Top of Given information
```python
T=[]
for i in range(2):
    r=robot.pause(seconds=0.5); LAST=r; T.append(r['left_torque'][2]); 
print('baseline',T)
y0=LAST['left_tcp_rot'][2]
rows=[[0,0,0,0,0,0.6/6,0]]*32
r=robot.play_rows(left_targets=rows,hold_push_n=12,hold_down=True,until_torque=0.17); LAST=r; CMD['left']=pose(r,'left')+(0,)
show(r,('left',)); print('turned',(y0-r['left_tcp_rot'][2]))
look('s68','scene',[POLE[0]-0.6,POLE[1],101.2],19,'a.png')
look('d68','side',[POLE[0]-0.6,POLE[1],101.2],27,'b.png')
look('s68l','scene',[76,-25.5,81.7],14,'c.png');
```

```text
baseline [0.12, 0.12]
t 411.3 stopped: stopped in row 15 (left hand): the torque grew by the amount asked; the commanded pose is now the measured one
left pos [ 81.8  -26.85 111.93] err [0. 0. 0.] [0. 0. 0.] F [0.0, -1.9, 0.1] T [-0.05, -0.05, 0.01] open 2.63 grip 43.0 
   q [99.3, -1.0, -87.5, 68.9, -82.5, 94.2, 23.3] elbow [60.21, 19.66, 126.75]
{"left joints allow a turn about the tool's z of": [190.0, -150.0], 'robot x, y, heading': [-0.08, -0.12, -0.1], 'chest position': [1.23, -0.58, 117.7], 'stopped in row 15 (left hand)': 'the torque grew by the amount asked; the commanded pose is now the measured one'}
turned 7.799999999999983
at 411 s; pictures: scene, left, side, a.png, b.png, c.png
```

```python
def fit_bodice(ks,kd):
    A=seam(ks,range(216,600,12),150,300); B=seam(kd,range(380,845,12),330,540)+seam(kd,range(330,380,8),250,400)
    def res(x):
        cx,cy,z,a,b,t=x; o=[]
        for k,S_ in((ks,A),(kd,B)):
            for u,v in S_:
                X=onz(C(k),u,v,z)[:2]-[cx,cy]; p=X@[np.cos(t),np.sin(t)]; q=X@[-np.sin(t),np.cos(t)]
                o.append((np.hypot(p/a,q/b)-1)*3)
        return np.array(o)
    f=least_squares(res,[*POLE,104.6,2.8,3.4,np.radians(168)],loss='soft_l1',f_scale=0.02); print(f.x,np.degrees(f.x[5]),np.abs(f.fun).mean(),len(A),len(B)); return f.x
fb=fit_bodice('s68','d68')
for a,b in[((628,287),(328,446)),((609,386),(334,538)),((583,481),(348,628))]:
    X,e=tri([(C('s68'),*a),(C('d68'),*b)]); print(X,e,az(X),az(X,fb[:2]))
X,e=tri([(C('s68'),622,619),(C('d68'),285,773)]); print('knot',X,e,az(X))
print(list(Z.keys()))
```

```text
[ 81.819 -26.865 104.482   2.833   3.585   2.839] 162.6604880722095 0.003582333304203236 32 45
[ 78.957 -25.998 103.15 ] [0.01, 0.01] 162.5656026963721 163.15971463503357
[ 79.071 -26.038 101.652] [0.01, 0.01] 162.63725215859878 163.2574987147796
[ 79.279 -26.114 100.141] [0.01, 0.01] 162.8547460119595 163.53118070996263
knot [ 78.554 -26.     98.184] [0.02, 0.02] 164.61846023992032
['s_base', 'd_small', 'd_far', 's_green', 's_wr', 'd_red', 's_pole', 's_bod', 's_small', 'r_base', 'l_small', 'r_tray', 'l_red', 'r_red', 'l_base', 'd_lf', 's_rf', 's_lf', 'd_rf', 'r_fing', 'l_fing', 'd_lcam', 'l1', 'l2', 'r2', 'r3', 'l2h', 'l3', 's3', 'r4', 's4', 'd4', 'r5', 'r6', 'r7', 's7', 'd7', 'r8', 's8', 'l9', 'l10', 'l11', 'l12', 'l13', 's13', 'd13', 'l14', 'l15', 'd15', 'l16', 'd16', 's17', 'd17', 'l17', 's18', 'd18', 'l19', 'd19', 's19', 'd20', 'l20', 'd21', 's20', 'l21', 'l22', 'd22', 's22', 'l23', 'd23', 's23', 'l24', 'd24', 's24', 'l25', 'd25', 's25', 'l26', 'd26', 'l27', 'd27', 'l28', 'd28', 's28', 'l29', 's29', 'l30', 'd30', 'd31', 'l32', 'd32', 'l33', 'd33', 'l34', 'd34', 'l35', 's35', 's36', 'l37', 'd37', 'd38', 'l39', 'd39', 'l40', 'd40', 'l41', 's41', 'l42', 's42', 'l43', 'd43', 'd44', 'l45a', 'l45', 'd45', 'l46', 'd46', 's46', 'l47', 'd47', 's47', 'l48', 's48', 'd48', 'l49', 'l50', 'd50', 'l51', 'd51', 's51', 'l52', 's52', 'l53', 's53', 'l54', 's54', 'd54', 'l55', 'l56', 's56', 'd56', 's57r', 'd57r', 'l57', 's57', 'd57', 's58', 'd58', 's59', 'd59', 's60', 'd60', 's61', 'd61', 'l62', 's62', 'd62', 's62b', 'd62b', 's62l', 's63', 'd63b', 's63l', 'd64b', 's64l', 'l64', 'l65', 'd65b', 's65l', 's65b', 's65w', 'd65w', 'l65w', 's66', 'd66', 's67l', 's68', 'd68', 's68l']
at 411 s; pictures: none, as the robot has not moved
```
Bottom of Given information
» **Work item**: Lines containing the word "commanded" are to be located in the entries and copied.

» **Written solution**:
t 411.3 stopped: stopped in row 15 (left hand): the torque grew by the amount asked; the commanded pose is now the measured one
{"left joints allow a turn about the tool's z of": [190.0, -150.0], 'robot x, y, heading': [-0.08, -0.12, -0.1], 'chest position': [1.23, -0.58, 117.7], 'stopped in row 15 (left hand)': 'the torque grew by the amount asked; the commanded pose is now the measured one'}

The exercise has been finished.